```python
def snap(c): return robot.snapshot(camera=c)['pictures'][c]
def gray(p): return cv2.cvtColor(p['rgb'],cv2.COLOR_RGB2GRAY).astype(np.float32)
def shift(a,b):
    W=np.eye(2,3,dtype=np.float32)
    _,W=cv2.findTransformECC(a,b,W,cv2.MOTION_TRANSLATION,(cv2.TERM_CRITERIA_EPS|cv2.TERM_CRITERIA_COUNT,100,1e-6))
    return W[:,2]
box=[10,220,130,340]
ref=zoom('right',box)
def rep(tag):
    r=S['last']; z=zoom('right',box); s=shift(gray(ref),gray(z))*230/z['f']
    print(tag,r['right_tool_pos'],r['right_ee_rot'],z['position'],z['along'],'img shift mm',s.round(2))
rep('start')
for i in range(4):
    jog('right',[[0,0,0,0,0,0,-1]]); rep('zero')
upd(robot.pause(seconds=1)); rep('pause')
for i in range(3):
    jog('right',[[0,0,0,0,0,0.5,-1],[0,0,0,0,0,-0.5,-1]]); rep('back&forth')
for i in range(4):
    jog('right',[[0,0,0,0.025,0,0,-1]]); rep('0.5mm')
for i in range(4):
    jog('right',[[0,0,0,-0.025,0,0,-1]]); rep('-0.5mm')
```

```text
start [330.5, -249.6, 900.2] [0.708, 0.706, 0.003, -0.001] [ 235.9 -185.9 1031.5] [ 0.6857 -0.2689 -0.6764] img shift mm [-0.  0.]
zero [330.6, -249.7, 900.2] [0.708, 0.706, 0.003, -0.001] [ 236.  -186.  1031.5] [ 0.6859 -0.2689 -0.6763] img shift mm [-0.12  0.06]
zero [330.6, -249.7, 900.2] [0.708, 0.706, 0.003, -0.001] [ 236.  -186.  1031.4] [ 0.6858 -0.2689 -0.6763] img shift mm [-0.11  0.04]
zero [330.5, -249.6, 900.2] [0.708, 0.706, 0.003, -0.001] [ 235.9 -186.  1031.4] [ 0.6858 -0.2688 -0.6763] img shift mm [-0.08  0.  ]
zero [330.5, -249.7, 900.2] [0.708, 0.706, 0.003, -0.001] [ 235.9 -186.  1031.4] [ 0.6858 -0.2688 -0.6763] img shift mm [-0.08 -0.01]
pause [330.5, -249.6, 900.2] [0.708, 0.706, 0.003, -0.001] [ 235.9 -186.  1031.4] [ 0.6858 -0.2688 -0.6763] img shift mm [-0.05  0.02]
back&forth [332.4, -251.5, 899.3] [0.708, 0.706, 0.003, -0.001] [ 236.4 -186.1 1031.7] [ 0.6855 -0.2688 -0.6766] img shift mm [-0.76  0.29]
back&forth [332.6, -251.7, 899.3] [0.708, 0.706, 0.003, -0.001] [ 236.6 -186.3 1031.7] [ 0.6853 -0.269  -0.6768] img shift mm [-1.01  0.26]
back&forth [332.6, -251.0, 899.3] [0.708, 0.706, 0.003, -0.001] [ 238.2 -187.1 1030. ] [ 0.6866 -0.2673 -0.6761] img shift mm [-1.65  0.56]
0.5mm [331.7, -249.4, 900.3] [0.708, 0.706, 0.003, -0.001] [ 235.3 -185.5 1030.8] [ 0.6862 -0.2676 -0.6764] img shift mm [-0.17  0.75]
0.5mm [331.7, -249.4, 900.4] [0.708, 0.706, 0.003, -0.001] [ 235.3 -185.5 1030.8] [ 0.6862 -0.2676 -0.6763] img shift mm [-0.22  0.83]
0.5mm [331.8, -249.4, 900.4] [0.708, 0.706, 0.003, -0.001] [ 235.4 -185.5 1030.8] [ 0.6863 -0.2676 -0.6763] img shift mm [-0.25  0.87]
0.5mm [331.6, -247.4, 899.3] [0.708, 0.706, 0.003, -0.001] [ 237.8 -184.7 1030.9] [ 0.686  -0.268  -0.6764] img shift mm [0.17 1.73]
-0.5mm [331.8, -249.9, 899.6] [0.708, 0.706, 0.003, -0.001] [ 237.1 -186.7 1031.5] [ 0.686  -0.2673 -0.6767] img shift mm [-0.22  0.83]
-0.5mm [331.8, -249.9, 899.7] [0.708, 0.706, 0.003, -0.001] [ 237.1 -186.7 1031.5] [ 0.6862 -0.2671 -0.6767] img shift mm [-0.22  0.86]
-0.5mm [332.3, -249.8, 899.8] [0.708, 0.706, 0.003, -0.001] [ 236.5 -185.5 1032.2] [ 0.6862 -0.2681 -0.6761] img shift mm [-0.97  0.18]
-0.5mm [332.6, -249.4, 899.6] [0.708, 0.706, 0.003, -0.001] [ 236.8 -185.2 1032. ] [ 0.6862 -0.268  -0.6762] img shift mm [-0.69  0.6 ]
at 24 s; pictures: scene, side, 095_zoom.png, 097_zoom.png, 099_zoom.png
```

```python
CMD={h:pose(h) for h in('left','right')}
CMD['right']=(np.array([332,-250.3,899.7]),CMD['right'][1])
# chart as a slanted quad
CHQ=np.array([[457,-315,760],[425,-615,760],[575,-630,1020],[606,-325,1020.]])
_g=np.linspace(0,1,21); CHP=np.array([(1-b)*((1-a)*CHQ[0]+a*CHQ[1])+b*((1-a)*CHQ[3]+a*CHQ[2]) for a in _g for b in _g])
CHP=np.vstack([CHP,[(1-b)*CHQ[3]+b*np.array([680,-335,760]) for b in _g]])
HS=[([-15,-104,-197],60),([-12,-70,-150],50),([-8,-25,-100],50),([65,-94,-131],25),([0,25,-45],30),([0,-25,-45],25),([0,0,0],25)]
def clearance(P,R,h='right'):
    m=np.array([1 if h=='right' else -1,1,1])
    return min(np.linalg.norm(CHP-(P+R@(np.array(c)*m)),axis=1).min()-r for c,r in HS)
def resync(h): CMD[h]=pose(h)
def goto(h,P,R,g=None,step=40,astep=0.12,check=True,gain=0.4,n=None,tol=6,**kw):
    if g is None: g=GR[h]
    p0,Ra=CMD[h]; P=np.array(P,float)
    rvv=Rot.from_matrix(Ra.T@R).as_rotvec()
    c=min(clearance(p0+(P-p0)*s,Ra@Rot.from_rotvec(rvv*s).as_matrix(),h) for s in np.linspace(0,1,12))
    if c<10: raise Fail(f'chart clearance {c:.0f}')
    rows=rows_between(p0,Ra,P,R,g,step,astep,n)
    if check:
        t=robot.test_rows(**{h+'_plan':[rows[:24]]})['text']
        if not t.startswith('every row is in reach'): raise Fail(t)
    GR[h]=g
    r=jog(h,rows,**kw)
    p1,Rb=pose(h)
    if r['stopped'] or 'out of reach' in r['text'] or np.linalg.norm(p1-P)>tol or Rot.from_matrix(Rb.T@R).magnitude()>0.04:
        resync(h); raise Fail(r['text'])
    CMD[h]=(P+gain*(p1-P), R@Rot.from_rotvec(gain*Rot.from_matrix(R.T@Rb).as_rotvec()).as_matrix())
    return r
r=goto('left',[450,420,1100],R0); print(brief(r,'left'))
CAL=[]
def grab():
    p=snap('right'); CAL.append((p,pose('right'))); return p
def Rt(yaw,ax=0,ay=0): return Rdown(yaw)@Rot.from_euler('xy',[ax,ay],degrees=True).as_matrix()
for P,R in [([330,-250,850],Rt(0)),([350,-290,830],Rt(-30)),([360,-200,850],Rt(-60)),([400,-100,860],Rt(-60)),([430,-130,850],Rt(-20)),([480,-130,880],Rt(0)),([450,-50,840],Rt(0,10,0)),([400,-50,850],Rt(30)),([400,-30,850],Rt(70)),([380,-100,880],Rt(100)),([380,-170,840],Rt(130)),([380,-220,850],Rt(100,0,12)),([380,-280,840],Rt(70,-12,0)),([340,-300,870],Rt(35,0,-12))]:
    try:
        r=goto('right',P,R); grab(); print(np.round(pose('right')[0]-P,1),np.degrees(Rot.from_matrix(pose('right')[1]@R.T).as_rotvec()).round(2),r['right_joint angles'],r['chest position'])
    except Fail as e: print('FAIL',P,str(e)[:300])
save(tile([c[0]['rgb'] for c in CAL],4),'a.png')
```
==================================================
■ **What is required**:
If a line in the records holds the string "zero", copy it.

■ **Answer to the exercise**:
    jog('right',[[0,0,0,0,0,0,-1]]); rep('zero')
zero [330.6, -249.7, 900.2] [0.708, 0.706, 0.003, -0.001] [ 236.  -186.  1031.5] [ 0.6859 -0.2689 -0.6763] img shift mm [-0.12  0.06]
zero [330.6, -249.7, 900.2] [0.708, 0.706, 0.003, -0.001] [ 236.  -186.  1031.4] [ 0.6858 -0.2689 -0.6763] img shift mm [-0.11  0.04]
zero [330.5, -249.6, 900.2] [0.708, 0.706, 0.003, -0.001] [ 235.9 -186.  1031.4] [ 0.6858 -0.2688 -0.6763] img shift mm [-0.08  0.  ]
zero [330.5, -249.7, 900.2] [0.708, 0.706, 0.003, -0.001] [ 235.9 -186.  1031.4] [ 0.6858 -0.2688 -0.6763] img shift mm [-0.08 -0.01]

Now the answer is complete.